We will follow up on your booking with a confirmation email - please be sure to check your junk folder!

About What Doesn't Kill Us

A killer stalks the streets of Leeds. Every man is a suspect.

Every woman is at risk. But in a house on Cleopatra Street, women are fighting back. It’s the eve of the 1980s.
PC Liz Seeley joins the squad investigating the murders. With a violent boyfriend at home and male chauvinist pigs at work, she is drawn to a feminist collective led by the militant and uncompromising Rowena. There she meets Charmaine – young, Black, artistic, and fighting discrimination on two fronts.
As the list of victims grows and police fail to catch the killer, women across the north are too terrified to go out after dark.
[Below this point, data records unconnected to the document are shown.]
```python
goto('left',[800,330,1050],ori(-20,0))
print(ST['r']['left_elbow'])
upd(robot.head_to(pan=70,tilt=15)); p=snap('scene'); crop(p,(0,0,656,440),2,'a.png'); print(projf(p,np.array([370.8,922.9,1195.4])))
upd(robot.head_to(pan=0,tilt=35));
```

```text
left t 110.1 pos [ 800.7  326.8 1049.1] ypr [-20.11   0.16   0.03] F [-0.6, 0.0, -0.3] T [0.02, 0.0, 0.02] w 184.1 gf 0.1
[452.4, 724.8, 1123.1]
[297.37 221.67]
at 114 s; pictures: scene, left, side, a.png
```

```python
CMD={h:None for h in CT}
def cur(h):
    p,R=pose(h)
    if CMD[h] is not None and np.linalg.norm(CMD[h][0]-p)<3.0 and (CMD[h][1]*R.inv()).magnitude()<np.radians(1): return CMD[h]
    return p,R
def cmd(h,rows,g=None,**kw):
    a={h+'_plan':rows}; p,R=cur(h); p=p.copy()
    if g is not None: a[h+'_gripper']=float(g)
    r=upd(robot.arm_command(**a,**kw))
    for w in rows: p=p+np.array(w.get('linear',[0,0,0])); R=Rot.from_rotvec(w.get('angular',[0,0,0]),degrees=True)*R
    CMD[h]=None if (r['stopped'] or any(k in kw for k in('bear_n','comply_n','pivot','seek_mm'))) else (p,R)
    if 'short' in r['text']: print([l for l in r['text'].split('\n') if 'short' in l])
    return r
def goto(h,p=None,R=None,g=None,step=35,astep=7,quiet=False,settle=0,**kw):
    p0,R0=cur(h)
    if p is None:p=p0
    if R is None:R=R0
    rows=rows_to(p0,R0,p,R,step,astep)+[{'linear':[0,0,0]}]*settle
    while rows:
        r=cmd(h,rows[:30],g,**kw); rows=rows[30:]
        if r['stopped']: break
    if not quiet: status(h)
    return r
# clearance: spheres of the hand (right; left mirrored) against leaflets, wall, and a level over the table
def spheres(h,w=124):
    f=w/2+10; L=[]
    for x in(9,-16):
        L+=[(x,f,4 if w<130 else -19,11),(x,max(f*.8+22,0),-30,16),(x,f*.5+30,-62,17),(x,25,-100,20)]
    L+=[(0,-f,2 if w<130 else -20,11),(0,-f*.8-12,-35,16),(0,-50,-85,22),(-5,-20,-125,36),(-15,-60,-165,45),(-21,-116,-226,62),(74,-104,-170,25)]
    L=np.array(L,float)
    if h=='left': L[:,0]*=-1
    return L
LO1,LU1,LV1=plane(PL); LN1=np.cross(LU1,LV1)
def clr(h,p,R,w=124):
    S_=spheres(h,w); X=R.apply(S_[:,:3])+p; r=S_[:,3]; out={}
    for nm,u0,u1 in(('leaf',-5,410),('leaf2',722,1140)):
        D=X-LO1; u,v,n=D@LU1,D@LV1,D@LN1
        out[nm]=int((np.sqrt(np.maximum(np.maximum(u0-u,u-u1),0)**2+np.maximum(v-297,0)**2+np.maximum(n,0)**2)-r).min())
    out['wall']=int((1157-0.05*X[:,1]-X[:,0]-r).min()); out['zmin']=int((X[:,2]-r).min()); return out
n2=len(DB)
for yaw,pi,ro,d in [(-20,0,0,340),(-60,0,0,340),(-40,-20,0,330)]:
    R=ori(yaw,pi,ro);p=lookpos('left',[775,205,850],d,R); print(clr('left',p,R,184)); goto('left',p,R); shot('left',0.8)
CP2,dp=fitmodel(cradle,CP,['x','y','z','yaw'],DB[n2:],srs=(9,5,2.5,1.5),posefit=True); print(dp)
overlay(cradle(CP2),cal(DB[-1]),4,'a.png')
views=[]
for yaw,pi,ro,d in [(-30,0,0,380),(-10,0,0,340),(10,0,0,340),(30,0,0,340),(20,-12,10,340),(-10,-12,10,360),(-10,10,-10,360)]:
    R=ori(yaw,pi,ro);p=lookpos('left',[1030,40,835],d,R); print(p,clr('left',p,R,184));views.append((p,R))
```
To the feminists, the Butcher is a symptom of wider misogyny. Their anger finds an outlet in violence and Liz is torn between loyalty to them and her duty as a police officer.
Which way will she jump? Ajay Close combines the tension of a police procedural with the power and passion of the women’s lib movement. By turns emotional, action-packed and darkly funny, What Doesn’t Kill Us reveals just how much the world has changed since the 1970s – and how much it hasn’t.

About Ajay Close

Ajay's first career as an award-winning journalist was followed by writer in residences in Renfrewshire and Perth and Kinross. She now works as a novelist, dramatist, and creative-writing tutor. Two of her five novels have been long-listed for major prizes. Recurring themes in her work include: feminism, politics, troubled family relationships, narcissism, victimhood and its ambiguities.